シナジス(パリビズマブ(遺伝子組換え))(13/10/28更新)

[シナジスとは]
予防接種(ワクチン)ではありません。遺伝子組み換え技術によって作られたRSウイルスに対するモノクローナル抗体です。アメリカ合衆国では1998年から、日本では2002年から、承認・市販されています(商品名:シナジス[Synagis])
ウイルスの融合タンパク質を標的とし、RSウイルスが細胞へ侵入するのを抑制することによって感染を予防することが出来ます。治療ではなく予防にのみ使うものです。

[接種対象者]
早産・未熟児で生まれた方と先天性心疾患(心臓病)をお持ちの方
RSウイルス感染流行初期において
  1. 在胎期間28週以下の早産で、12ヶ月齢以下の新生児及び乳児
  2. 在胎期間29週〜35週の早産で、6ヶ月齢以下の新生児及び乳児
  3. 過去6ヶ月以内に気管支肺異形成症(BPD)の治療を受けた24ヶ月齢以下の新生児、乳児及び幼児  
  4. 24ヶ月齢以下の血行動態に異常のある先天性心疾患(CHD)の新生児、乳児及び幼児
  5. シーズン開始時に生後24ヶ月齢(満2歳)以下の免疫不全症児、ダウン症児

[投与方法、投与期間]
大腿前外側部に筋肉内注射。体重1kgあたり15mgを投与。注射の量が100mg(1ml)を越える場合は、2か所に分けて筋肉内注射を行なう。
RSウイルスが流行している期間、9月〜4月まで、月1回シナジスを投与する。(シナジスの効果の持続期間は約1か月であるため)
他のワクチンとの併用により副作用の発生率が上昇するという報告はありませんので、他のワクチンの投与スケジュールに関わらず、シナジス接種を行って問題ありません。

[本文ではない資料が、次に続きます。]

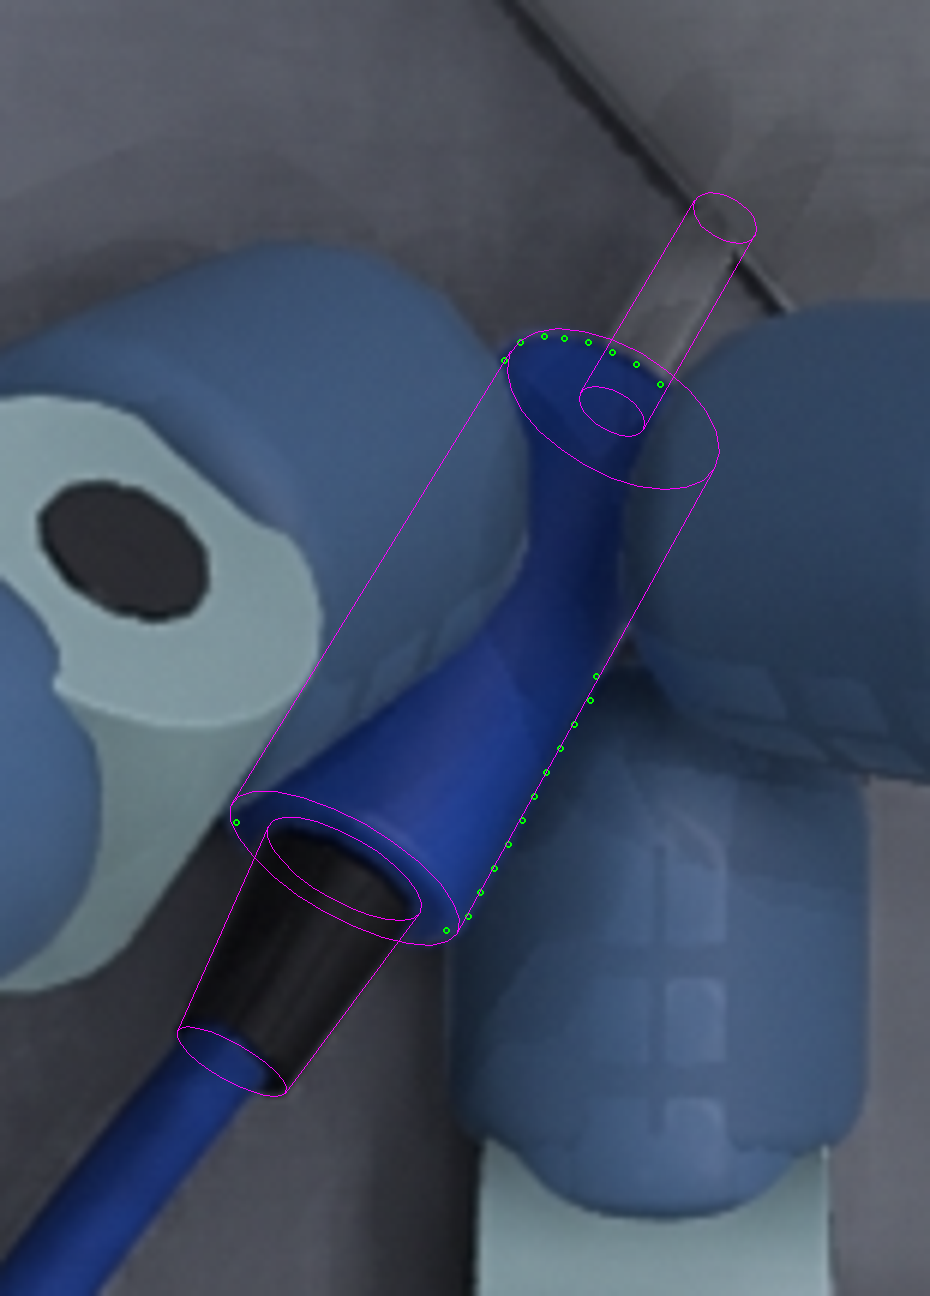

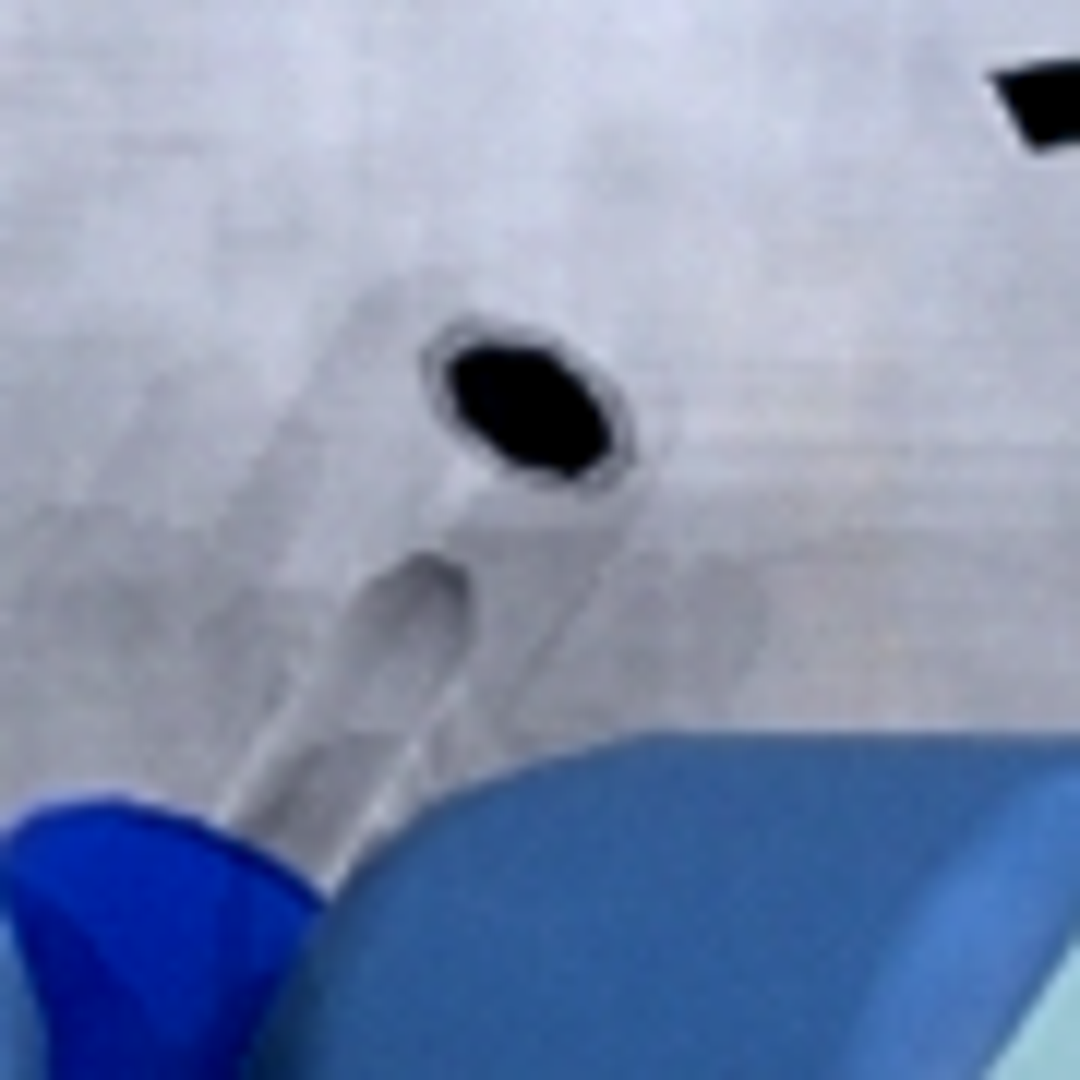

上記のように紹介はいたしましたが、接種対象者は限定されていますので、この注射は、まず私たちのような開業医が打つことはありません。NICU(新生児集中治療管理室)に入院されていたようなお子さんは、感染すると非常に重症になりますので、感染予防のために接種をしています。
本来であれば、こうした早産児以外の児についても、シナジスが保険適応であることが望ましいと思いますが、なにせシナジスは恐ろしく薬価の高い薬剤であり、それを許容してしまうと莫大な医療費がかかります。一般的なワクチンは1万前後で受けられるのに対し、このシナジスは最小の50mgのバイアルでも8万弱しますから、費用対効果(かけた費用に対して、どのくらい効果があるのか)が釣り合わない、という事になります。
予防効果は100%ではないのですが、上記の乳児の入院率はかなり減らせてはいるようです。
基本的に喘息等の呼吸器疾患を持っている方は、2歳以降でもRSウイルス感染症がきっかけになって、重度の喘息発作をおこす可能性はあるとは思うのですが、後はお子さん自身の免疫力、自身で抗体を作っていく力を信じていくことですね。